Economic Outlook and Strategic Considerations

While Cambodia’s economic growth forecast has moderated to 4.8% in 2025 (down from 6% in 2024) due to external headwinds including trade policy uncertainty, the economy demonstrates continued resilience. Manufacturing output remains strong, and export growth continues despite global challenges.

For businesses considering Cambodia market entry or manufacturing relocation, the current environment presents strategic opportunities:

Tariff Stability

The negotiated 19% rate provides predictability for financial planning and investment decisions, eliminating the uncertainty that characterized early 2025.

Competitive Regional Positioning

Cambodia’s tariff rate matches or beats most ASEAN competitors, ensuring a level playing field within the region while maintaining cost advantages over other global manufacturing locations.

Infrastructure Investment

The Cambodian government’s 2025 budget of $9.32 billion includes significant allocations for infrastructure development, energy projects, and industrial support, signaling continued commitment to manufacturing sector growth.

Market Access

Cambodia maintains preferential trade agreements with numerous markets beyond the US, including the EU (under Everything But Arms), China (through RCEP), and other trading partners, providing diversified export opportunities.

Rules of Origin and Compliance

Manufacturers in Cambodia must ensure compliance with rules of origin requirements to qualify for the negotiated tariff rates.
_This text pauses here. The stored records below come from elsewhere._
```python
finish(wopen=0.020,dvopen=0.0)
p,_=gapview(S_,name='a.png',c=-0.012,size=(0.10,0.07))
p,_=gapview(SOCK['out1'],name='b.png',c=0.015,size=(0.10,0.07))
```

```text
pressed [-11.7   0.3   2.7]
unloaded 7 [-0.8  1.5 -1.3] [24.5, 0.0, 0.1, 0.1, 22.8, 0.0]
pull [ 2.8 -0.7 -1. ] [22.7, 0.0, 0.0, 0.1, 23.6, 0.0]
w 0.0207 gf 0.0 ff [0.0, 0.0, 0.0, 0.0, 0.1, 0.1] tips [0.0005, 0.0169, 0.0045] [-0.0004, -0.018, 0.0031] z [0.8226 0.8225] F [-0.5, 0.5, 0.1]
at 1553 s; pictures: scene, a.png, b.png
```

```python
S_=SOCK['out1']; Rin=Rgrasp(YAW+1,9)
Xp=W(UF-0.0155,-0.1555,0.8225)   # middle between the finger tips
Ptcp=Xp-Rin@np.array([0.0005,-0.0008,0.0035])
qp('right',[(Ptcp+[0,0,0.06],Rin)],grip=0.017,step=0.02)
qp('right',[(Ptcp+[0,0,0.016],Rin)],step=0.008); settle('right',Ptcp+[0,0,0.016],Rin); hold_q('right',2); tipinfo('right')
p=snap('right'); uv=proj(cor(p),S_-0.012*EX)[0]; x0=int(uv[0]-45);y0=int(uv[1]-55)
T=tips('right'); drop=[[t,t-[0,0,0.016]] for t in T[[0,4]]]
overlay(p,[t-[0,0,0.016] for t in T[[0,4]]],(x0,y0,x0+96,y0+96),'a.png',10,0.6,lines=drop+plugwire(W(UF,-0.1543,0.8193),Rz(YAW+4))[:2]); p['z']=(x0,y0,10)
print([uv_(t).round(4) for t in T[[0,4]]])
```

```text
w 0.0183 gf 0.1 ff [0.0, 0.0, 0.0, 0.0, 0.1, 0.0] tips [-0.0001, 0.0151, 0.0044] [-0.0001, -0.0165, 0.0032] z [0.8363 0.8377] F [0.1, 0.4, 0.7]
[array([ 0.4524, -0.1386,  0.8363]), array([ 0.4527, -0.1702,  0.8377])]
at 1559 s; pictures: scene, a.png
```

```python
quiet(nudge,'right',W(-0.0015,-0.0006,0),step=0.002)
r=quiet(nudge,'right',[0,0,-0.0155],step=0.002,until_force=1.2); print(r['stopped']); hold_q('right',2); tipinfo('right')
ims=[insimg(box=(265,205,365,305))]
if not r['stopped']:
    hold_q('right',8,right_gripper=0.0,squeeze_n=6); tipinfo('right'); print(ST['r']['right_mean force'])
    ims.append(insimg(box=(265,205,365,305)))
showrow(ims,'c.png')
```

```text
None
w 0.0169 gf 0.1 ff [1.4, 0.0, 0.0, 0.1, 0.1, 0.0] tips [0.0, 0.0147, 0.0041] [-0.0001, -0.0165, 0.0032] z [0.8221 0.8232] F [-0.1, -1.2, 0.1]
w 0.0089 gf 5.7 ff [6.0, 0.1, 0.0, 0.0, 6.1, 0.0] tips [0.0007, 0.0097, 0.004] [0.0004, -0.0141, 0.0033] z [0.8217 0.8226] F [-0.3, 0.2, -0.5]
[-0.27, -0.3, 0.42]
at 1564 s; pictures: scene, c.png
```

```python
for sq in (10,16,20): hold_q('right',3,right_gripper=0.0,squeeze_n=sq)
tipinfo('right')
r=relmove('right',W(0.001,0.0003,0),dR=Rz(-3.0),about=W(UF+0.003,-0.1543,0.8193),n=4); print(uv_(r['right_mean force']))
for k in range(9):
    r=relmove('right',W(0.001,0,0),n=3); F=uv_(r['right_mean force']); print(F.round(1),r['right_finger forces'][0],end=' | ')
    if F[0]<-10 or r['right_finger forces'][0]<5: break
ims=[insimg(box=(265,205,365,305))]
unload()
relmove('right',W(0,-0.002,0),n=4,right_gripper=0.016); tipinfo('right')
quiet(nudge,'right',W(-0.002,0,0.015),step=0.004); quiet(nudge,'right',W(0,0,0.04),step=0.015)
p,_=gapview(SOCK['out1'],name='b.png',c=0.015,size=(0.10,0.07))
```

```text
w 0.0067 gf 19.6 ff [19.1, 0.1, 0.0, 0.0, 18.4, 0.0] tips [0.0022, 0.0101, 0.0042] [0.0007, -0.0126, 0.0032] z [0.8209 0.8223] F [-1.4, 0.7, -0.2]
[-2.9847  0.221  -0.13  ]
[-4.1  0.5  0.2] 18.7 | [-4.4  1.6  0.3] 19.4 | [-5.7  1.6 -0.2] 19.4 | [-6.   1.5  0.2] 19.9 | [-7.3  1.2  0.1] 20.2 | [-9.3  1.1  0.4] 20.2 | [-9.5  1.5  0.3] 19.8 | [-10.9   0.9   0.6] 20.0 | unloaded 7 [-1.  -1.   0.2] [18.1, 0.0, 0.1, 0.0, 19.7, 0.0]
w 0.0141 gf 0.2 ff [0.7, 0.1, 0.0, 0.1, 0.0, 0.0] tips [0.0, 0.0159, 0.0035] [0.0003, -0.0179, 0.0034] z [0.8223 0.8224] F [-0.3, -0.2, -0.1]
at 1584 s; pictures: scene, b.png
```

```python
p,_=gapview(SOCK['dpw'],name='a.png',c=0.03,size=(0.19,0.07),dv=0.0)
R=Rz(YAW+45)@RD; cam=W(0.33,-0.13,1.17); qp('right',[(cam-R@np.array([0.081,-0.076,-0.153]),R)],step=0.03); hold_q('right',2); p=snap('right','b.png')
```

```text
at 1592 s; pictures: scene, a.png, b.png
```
Working with experienced legal and logistics partners helps navigate certification requirements, documentation standards, and customs procedures.

The importance of proper origin documentation has increased in the current trade environment, making compliance expertise a critical factor in successful Cambodia operations.

Conclusion: The Competitive Advantage Endures

The US-Cambodia tariff agreement demonstrates that trade relationships are evolving, but the fundamental economics supporting Cambodia’s manufacturing sector remain intact. With competitive labor costs, established supply chains, strong export growth, and continued investment inflows, Cambodia and broader ASEAN retain their position as globally competitive manufacturing destinations.

For businesses evaluating manufacturing locations, the tariff environment represents just one variable among many. Cambodia’s total value proposition—combining cost efficiency, workforce availability, improving infrastructure, government support, and regional integration—continues to attract manufacturers across industries.

Rather than driving manufacturing away, the tariff resolution provides clarity and stability that enables more confident long-term planning for companies committed to Cambodia operations.